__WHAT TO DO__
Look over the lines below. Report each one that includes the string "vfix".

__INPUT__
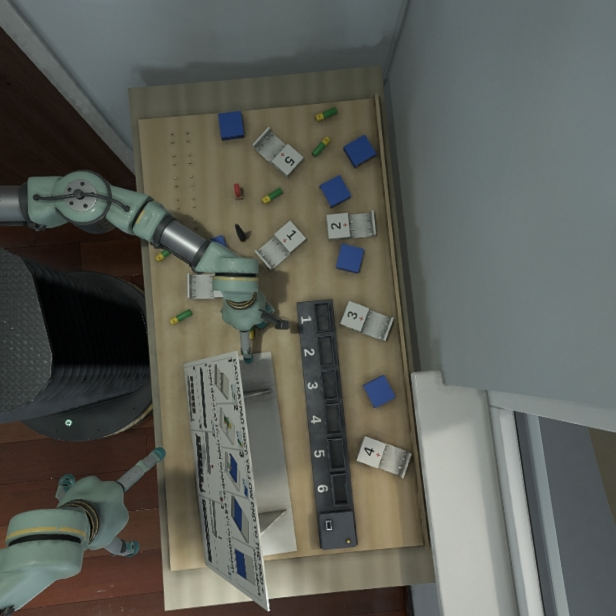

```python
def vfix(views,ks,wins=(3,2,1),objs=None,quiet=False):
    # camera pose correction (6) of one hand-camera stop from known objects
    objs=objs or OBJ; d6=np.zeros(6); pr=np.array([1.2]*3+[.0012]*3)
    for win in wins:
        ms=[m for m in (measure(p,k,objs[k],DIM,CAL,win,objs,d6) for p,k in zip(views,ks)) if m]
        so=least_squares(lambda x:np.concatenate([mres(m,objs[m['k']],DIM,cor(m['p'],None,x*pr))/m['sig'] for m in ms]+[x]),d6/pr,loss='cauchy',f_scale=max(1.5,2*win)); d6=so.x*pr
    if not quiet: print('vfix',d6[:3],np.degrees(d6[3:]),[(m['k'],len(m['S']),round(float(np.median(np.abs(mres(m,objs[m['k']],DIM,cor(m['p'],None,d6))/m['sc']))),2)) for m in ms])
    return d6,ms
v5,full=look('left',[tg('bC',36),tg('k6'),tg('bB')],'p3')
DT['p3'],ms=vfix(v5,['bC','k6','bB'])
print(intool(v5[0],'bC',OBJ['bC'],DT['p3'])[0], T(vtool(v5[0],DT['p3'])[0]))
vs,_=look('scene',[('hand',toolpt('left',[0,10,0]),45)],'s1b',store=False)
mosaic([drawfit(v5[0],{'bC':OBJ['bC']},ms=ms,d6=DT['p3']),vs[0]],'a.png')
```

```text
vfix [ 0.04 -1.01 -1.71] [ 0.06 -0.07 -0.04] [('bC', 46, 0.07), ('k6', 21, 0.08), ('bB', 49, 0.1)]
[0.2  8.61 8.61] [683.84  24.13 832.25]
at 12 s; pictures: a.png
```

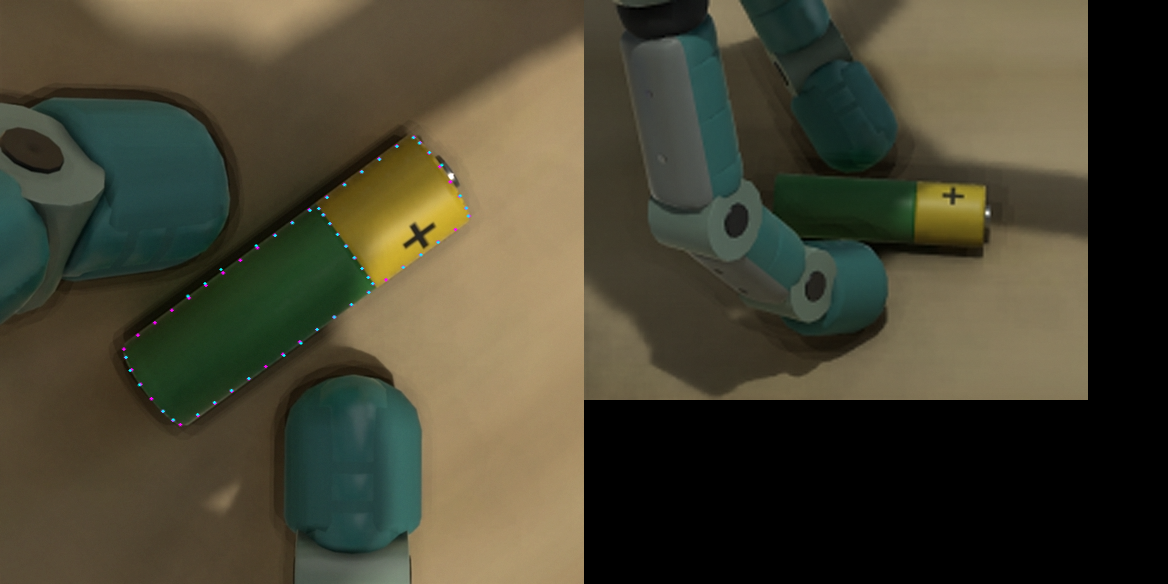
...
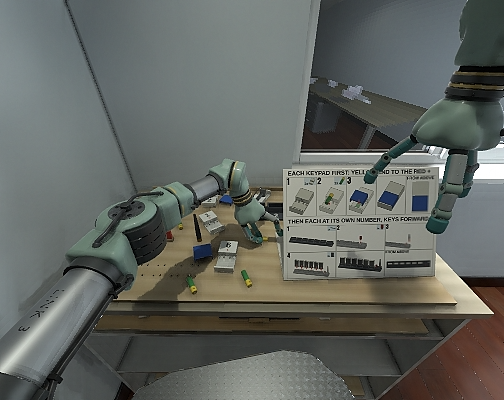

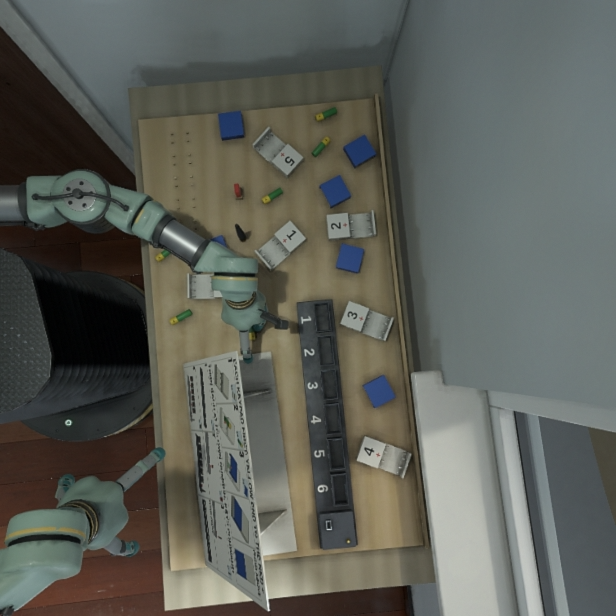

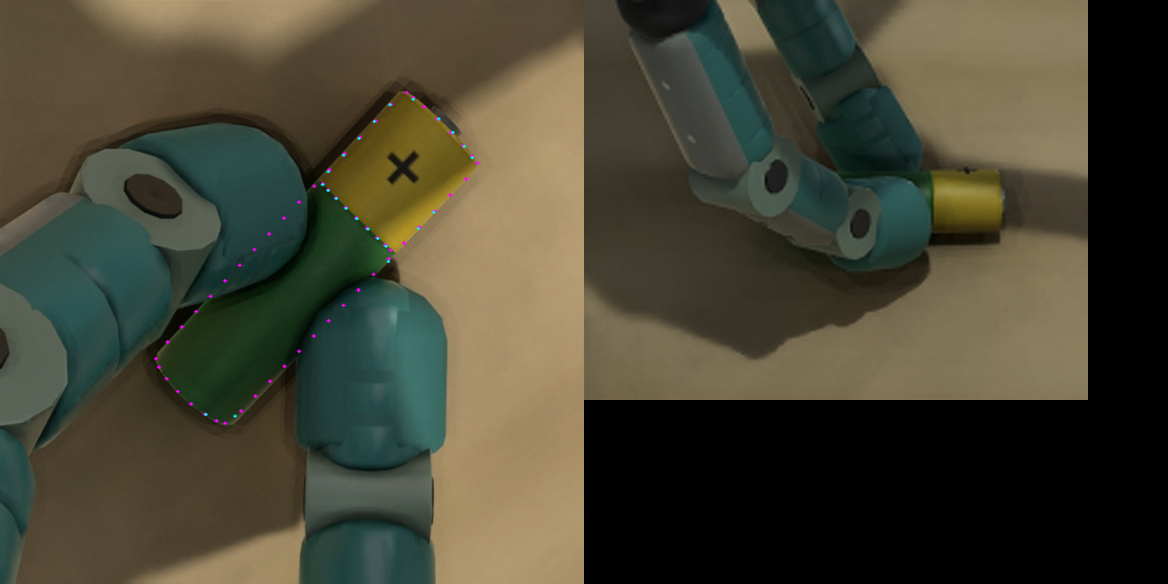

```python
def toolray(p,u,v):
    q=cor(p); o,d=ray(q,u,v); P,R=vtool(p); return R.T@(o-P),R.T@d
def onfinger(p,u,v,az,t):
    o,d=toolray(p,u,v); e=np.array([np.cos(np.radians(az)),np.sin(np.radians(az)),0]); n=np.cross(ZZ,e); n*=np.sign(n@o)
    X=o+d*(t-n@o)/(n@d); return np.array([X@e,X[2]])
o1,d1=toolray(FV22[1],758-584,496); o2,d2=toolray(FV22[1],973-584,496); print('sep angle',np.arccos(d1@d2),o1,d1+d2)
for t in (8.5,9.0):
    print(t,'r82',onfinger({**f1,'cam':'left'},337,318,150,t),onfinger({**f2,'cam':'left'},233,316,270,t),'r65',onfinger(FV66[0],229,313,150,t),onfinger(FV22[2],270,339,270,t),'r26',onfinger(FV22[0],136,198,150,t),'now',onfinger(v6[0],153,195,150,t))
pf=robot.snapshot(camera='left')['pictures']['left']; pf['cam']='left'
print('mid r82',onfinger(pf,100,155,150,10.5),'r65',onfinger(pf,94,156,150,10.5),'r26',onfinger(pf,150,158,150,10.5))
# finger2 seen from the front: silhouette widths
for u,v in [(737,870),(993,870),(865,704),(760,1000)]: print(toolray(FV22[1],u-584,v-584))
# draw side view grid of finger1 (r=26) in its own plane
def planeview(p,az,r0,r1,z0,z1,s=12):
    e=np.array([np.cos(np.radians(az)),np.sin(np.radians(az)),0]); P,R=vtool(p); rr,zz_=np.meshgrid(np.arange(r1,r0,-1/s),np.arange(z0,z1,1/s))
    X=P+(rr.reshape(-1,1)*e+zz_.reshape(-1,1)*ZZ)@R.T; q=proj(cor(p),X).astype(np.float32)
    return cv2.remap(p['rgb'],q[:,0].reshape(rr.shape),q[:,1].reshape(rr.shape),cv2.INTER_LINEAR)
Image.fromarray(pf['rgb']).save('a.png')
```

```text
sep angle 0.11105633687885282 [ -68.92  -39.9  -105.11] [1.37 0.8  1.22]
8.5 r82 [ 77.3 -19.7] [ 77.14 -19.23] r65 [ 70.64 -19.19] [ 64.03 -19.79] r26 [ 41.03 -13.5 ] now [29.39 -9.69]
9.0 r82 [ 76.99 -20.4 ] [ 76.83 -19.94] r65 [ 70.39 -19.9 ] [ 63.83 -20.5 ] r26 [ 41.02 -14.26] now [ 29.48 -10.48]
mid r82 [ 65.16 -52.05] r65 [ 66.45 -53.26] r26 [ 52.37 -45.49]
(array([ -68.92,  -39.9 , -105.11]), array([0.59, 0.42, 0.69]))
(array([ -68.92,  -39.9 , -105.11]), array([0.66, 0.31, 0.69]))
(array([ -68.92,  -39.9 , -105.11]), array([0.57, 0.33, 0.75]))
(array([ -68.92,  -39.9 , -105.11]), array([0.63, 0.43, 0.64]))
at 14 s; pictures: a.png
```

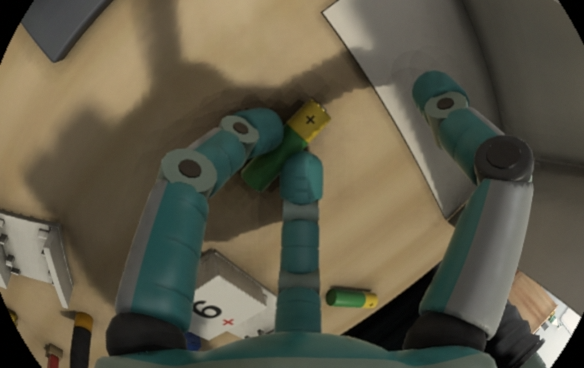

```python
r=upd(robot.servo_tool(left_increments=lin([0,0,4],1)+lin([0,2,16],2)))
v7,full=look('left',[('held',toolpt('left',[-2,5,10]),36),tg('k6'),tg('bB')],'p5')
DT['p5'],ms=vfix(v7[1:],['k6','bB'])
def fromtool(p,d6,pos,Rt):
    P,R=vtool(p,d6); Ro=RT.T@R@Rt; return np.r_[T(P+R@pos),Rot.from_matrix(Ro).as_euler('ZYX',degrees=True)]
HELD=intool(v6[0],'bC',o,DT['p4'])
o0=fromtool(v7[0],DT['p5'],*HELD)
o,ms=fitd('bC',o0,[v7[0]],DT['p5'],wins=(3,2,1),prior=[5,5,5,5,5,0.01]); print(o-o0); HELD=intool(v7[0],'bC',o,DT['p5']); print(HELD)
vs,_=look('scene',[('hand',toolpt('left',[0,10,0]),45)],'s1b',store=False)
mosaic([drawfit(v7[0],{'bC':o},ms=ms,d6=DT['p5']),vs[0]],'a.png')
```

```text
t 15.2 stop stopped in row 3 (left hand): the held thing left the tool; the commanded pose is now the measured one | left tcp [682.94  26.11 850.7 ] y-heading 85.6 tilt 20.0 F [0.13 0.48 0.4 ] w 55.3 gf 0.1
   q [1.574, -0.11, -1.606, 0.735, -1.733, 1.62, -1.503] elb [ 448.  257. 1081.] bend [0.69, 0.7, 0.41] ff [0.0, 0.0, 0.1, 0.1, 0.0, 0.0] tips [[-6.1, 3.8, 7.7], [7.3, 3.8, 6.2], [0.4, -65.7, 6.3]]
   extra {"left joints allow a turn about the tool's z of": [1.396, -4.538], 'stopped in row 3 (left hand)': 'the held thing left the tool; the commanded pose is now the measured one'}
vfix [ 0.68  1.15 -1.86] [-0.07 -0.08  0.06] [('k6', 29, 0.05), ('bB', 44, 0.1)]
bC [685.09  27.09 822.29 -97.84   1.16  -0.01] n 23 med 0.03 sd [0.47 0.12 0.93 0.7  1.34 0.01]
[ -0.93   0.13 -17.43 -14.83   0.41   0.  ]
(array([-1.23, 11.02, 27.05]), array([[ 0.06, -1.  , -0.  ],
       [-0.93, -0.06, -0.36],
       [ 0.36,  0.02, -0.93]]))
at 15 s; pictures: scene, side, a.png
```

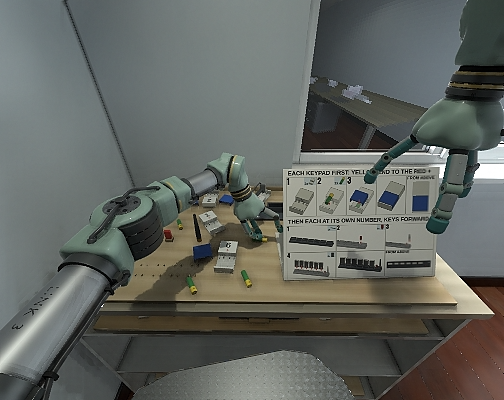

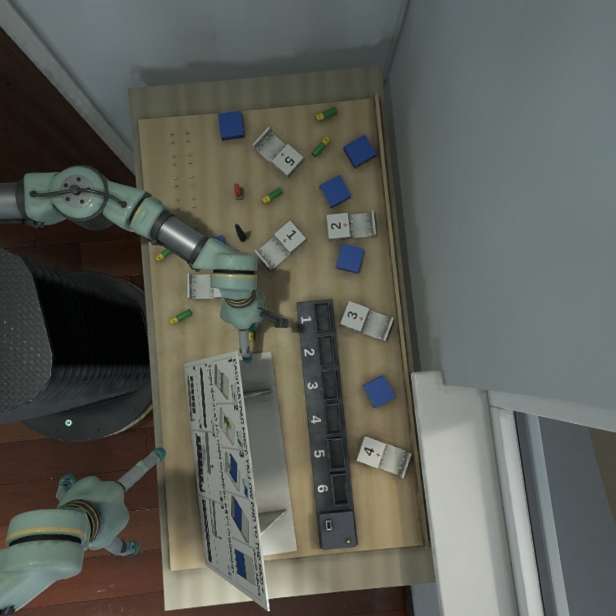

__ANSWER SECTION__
def vfix(views,ks,wins=(3,2,1),objs=None,quiet=False):
    if not quiet: print('vfix',d6[:3],np.degrees(d6[3:]),[(m['k'],len(m['S']),round(float(np.median(np.abs(mres(m,objs[m['k']],DIM,cor(m['p'],None,d6))/m['sc']))),2)) for m in ms])
DT['p3'],ms=vfix(v5,['bC','k6','bB'])
vfix [ 0.04 -1.01 -1.71] [ 0.06 -0.07 -0.04] [('bC', 46, 0.07), ('k6', 21, 0.08), ('bB', 49, 0.1)]
DT['p5'],ms=vfix(v7[1:],['k6','bB'])
vfix [ 0.68  1.15 -1.86] [-0.07 -0.08  0.06] [('k6', 29, 0.05), ('bB', 44, 0.1)]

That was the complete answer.